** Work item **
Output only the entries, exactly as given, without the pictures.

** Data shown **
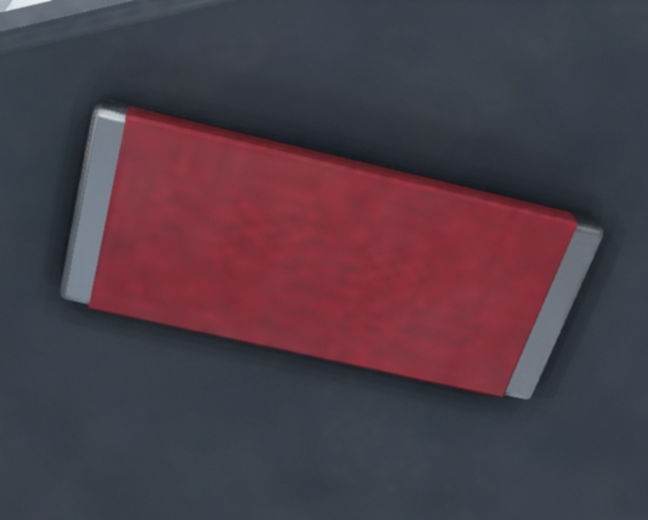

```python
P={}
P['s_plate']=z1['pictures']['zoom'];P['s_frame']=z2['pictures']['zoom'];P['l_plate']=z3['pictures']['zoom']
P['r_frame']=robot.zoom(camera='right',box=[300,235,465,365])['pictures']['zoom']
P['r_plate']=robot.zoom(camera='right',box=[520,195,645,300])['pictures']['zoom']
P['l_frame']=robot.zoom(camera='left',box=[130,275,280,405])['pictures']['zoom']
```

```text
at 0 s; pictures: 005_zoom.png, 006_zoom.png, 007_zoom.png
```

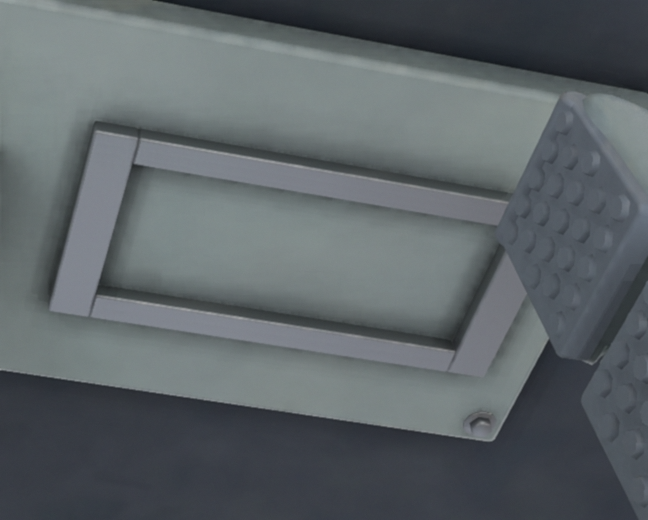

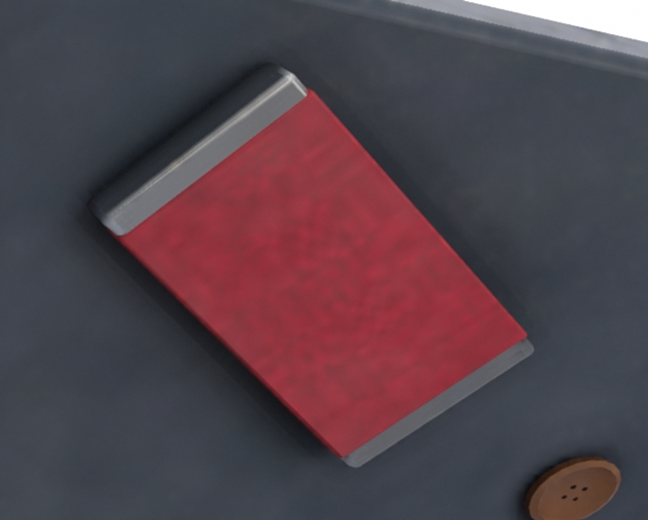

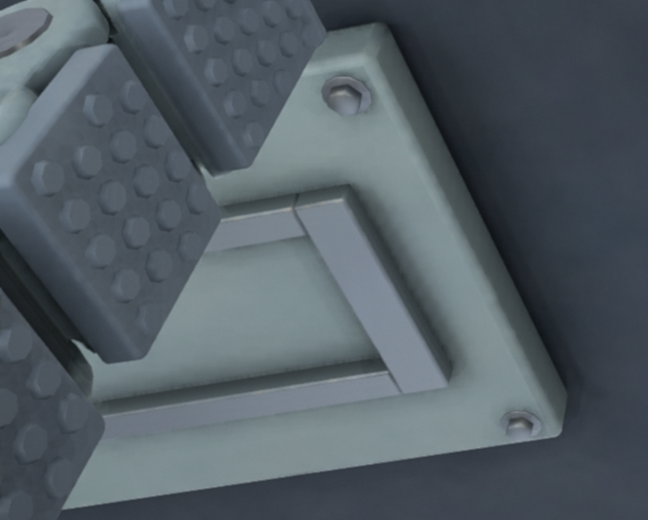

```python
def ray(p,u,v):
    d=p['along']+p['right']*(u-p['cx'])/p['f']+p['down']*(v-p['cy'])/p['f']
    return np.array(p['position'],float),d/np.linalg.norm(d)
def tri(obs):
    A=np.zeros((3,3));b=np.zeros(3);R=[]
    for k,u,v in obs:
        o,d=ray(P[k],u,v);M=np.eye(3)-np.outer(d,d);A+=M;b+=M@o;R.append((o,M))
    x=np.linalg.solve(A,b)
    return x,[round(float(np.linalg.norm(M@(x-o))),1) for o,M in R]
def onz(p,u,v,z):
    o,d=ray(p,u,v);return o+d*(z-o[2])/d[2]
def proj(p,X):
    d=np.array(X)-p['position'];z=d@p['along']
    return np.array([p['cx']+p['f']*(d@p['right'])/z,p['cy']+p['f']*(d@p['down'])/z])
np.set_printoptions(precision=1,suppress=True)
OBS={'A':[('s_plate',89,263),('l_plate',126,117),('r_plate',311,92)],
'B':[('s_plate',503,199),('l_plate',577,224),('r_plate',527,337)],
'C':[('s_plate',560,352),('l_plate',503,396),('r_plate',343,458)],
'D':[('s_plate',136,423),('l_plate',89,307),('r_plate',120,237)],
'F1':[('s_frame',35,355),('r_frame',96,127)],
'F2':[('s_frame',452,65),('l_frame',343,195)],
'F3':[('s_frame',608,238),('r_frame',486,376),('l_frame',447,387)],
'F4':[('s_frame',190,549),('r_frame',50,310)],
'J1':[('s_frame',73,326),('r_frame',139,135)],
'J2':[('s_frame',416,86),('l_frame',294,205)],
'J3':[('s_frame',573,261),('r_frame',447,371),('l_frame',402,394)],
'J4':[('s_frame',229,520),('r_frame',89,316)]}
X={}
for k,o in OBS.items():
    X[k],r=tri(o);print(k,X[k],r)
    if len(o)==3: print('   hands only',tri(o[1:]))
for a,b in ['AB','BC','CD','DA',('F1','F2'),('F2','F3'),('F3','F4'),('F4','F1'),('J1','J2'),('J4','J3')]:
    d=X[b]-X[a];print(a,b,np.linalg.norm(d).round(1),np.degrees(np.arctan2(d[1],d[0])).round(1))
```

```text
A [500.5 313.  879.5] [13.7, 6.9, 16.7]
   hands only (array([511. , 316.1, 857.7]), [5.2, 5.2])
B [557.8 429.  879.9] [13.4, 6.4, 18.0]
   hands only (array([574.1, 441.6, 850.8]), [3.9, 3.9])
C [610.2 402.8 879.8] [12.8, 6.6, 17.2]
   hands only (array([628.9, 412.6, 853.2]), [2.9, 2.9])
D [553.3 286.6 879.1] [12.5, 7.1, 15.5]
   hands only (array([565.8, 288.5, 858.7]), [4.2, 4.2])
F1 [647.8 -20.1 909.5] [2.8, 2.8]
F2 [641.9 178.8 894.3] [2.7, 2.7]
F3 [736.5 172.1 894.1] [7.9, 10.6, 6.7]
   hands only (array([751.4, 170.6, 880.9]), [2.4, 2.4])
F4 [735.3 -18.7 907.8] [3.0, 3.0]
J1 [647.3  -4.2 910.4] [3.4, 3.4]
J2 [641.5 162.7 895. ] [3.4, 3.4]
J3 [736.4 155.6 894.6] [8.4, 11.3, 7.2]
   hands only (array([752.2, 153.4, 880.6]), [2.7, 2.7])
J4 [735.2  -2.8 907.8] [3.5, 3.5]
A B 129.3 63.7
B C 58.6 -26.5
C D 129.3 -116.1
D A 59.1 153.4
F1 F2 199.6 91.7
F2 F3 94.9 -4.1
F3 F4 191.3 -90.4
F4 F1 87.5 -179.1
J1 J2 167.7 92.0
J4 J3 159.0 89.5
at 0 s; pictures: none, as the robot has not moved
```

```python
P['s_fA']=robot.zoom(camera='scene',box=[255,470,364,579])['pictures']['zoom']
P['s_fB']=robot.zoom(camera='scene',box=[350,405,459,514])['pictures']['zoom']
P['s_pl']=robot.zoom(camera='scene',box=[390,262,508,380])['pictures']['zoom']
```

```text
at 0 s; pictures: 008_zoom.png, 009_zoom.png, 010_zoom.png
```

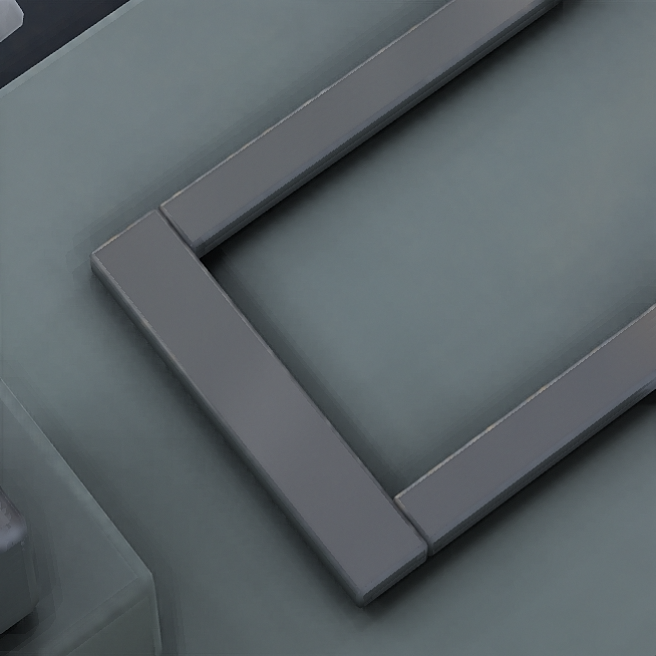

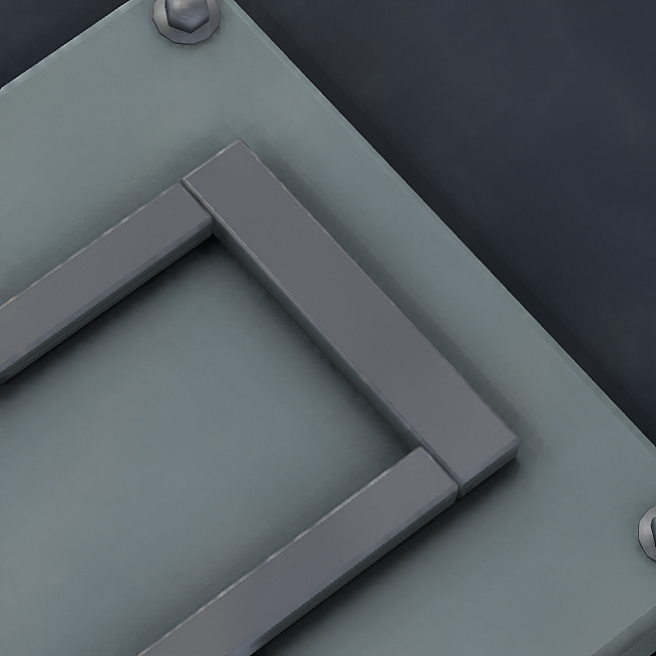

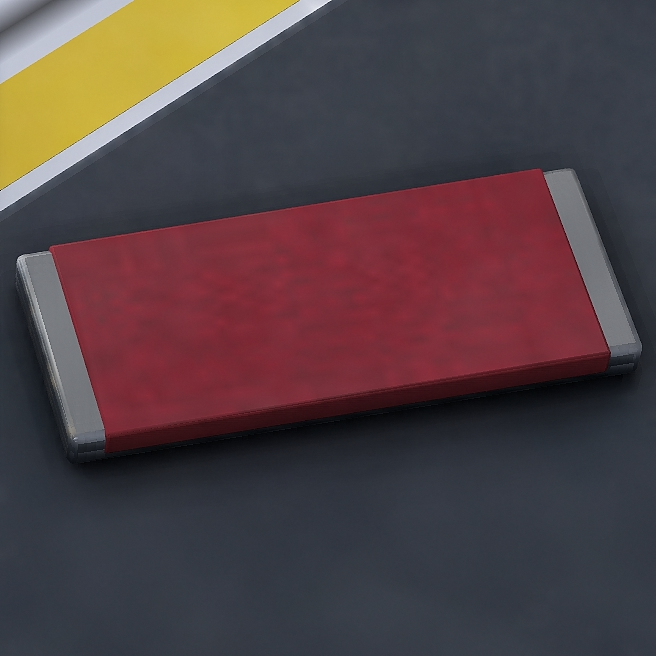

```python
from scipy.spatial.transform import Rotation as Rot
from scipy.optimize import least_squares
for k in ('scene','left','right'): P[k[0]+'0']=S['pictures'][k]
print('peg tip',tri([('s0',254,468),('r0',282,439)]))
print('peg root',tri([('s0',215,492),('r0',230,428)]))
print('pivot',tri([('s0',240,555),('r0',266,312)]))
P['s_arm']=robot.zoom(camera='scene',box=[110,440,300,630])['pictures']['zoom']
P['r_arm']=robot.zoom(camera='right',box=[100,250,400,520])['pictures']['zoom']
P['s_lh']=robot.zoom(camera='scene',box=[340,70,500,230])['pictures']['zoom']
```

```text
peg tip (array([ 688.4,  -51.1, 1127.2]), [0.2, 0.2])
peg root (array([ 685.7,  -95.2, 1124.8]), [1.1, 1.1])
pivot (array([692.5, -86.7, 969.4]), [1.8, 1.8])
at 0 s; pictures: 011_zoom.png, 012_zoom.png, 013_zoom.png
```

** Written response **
```python
P={}
P['s_plate']=z1['pictures']['zoom'];P['s_frame']=z2['pictures']['zoom'];P['l_plate']=z3['pictures']['zoom']
P['r_frame']=robot.zoom(camera='right',box=[300,235,465,365])['pictures']['zoom']
P['r_plate']=robot.zoom(camera='right',box=[520,195,645,300])['pictures']['zoom']
P['l_frame']=robot.zoom(camera='left',box=[130,275,280,405])['pictures']['zoom']
```

```text
at 0 s; pictures: 005_zoom.png, 006_zoom.png, 007_zoom.png
```




```python
def ray(p,u,v):
    d=p['along']+p['right']*(u-p['cx'])/p['f']+p['down']*(v-p['cy'])/p['f']
    return np.array(p['position'],float),d/np.linalg.norm(d)
def tri(obs):
    A=np.zeros((3,3));b=np.zeros(3);R=[]
    for k,u,v in obs:
        o,d=ray(P[k],u,v);M=np.eye(3)-np.outer(d,d);A+=M;b+=M@o;R.append((o,M))
    x=np.linalg.solve(A,b)
    return x,[round(float(np.linalg.norm(M@(x-o))),1) for o,M in R]
def onz(p,u,v,z):
    o,d=ray(p,u,v);return o+d*(z-o[2])/d[2]
def proj(p,X):
    d=np.array(X)-p['position'];z=d@p['along']
    return np.array([p['cx']+p['f']*(d@p['right'])/z,p['cy']+p['f']*(d@p['down'])/z])
np.set_printoptions(precision=1,suppress=True)
OBS={'A':[('s_plate',89,263),('l_plate',126,117),('r_plate',311,92)],
'B':[('s_plate',503,199),('l_plate',577,224),('r_plate',527,337)],
'C':[('s_plate',560,352),('l_plate',503,396),('r_plate',343,458)],
'D':[('s_plate',136,423),('l_plate',89,307),('r_plate',120,237)],
'F1':[('s_frame',35,355),('r_frame',96,127)],
'F2':[('s_frame',452,65),('l_frame',343,195)],
'F3':[('s_frame',608,238),('r_frame',486,376),('l_frame',447,387)],
'F4':[('s_frame',190,549),('r_frame',50,310)],
'J1':[('s_frame',73,326),('r_frame',139,135)],
'J2':[('s_frame',416,86),('l_frame',294,205)],
'J3':[('s_frame',573,261),('r_frame',447,371),('l_frame',402,394)],
'J4':[('s_frame',229,520),('r_frame',89,316)]}
X={}
for k,o in OBS.items():
    X[k],r=tri(o);print(k,X[k],r)
    if len(o)==3: print('   hands only',tri(o[1:]))
for a,b in ['AB','BC','CD','DA',('F1','F2'),('F2','F3'),('F3','F4'),('F4','F1'),('J1','J2'),('J4','J3')]:
    d=X[b]-X[a];print(a,b,np.linalg.norm(d).round(1),np.degrees(np.arctan2(d[1],d[0])).round(1))
```

```text
A [500.5 313.  879.5] [13.7, 6.9, 16.7]
   hands only (array([511. , 316.1, 857.7]), [5.2, 5.2])
B [557.8 429.  879.9] [13.4, 6.4, 18.0]
   hands only (array([574.1, 441.6, 850.8]), [3.9, 3.9])
C [610.2 402.8 879.8] [12.8, 6.6, 17.2]
   hands only (array([628.9, 412.6, 853.2]), [2.9, 2.9])
D [553.3 286.6 879.1] [12.5, 7.1, 15.5]
   hands only (array([565.8, 288.5, 858.7]), [4.2, 4.2])
F1 [647.8 -20.1 909.5] [2.8, 2.8]
F2 [641.9 178.8 894.3] [2.7, 2.7]
F3 [736.5 172.1 894.1] [7.9, 10.6, 6.7]
   hands only (array([751.4, 170.6, 880.9]), [2.4, 2.4])
F4 [735.3 -18.7 907.8] [3.0, 3.0]
J1 [647.3  -4.2 910.4] [3.4, 3.4]
J2 [641.5 162.7 895. ] [3.4, 3.4]
J3 [736.4 155.6 894.6] [8.4, 11.3, 7.2]
   hands only (array([752.2, 153.4, 880.6]), [2.7, 2.7])
J4 [735.2  -2.8 907.8] [3.5, 3.5]
A B 129.3 63.7
B C 58.6 -26.5
C D 129.3 -116.1
D A 59.1 153.4
F1 F2 199.6 91.7
F2 F3 94.9 -4.1
F3 F4 191.3 -90.4
F4 F1 87.5 -179.1
J1 J2 167.7 92.0
J4 J3 159.0 89.5
at 0 s; pictures: none, as the robot has not moved
```

```python
P['s_fA']=robot.zoom(camera='scene',box=[255,470,364,579])['pictures']['zoom']
P['s_fB']=robot.zoom(camera='scene',box=[350,405,459,514])['pictures']['zoom']
P['s_pl']=robot.zoom(camera='scene',box=[390,262,508,380])['pictures']['zoom']
```

```text
at 0 s; pictures: 008_zoom.png, 009_zoom.png, 010_zoom.png
```




```python
from scipy.spatial.transform import Rotation as Rot
from scipy.optimize import least_squares
for k in ('scene','left','right'): P[k[0]+'0']=S['pictures'][k]
print('peg tip',tri([('s0',254,468),('r0',282,439)]))
print('peg root',tri([('s0',215,492),('r0',230,428)]))
print('pivot',tri([('s0',240,555),('r0',266,312)]))
P['s_arm']=robot.zoom(camera='scene',box=[110,440,300,630])['pictures']['zoom']
P['r_arm']=robot.zoom(camera='right',box=[100,250,400,520])['pictures']['zoom']
P['s_lh']=robot.zoom(camera='scene',box=[340,70,500,230])['pictures']['zoom']
```

```text
peg tip (array([ 688.4,  -51.1, 1127.2]), [0.2, 0.2])
peg root (array([ 685.7,  -95.2, 1124.8]), [1.1, 1.1])
pivot (array([692.5, -86.7, 969.4]), [1.8, 1.8])
at 0 s; pictures: 011_zoom.png, 012_zoom.png, 013_zoom.png
```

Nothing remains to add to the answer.